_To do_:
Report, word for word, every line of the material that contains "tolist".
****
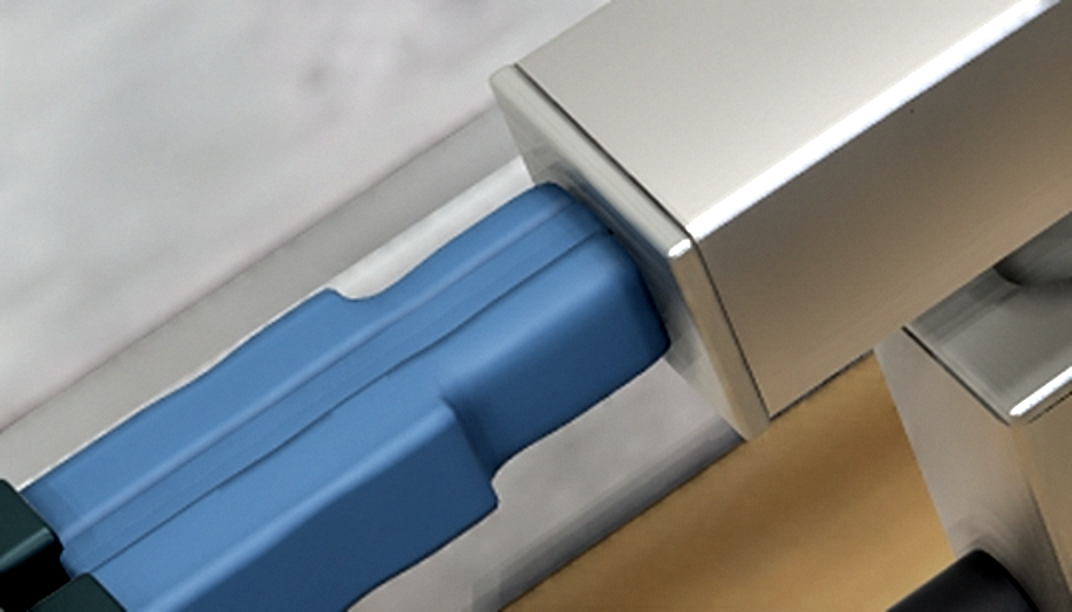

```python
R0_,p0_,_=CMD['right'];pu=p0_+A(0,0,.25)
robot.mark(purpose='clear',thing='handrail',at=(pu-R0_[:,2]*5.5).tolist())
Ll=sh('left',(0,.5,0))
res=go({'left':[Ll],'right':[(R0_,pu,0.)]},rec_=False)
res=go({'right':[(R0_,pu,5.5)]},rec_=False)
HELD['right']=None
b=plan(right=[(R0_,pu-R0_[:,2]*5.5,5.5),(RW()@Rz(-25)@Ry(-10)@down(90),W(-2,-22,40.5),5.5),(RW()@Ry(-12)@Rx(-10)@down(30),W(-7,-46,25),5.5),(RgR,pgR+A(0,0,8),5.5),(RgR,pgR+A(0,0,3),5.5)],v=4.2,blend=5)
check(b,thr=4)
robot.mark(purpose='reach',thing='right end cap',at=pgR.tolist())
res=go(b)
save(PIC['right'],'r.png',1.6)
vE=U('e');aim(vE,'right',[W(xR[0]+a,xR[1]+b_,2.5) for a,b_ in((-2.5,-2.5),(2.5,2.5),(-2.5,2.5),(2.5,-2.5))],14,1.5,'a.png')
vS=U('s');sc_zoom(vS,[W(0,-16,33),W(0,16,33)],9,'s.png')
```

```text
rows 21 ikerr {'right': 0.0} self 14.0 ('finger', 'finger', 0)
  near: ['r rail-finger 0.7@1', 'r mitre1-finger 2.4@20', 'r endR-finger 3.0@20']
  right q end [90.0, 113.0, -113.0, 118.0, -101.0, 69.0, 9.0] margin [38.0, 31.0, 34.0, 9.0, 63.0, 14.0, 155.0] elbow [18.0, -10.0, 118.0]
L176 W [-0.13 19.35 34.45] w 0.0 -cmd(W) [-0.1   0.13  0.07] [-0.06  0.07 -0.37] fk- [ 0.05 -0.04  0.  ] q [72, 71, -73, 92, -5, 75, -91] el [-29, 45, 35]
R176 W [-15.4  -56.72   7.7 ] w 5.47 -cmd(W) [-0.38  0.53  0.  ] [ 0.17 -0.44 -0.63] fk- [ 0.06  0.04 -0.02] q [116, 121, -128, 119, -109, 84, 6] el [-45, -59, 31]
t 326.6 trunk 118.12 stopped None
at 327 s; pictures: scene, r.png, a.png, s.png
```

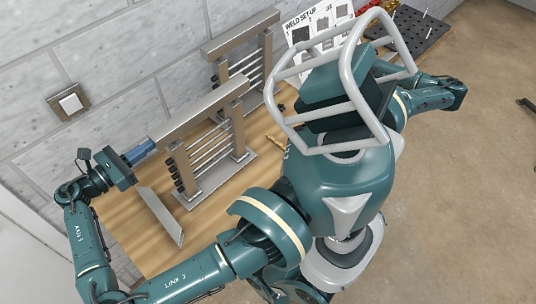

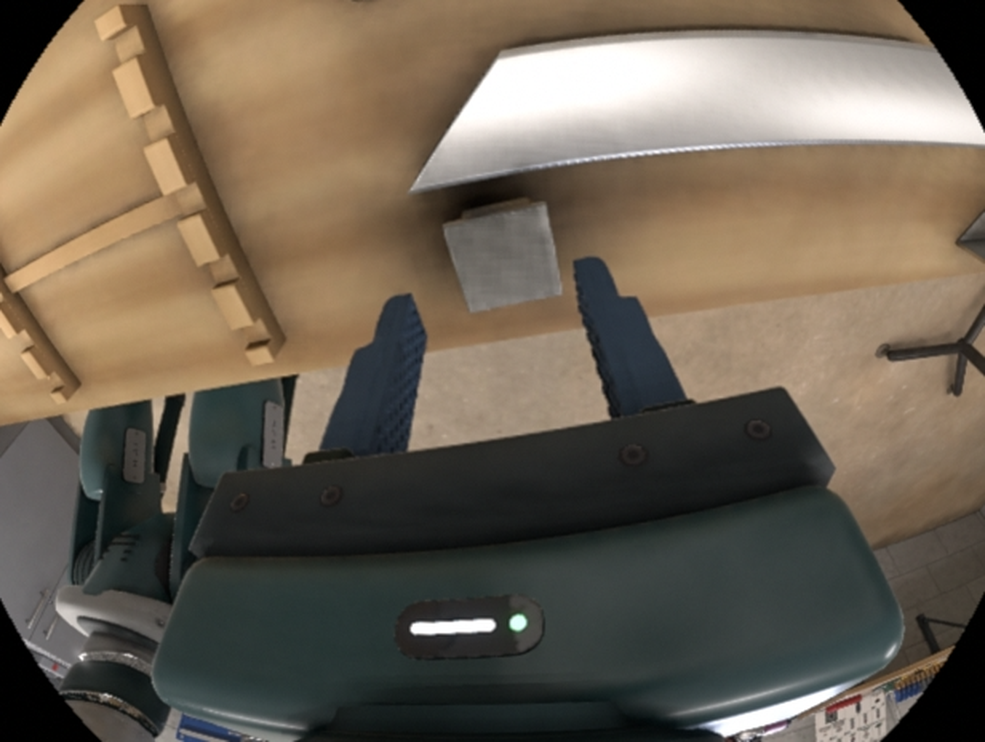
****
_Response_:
robot.mark(purpose='clear',thing='handrail',at=(pu-R0_[:,2]*5.5).tolist())
robot.mark(purpose='reach',thing='right end cap',at=pgR.tolist())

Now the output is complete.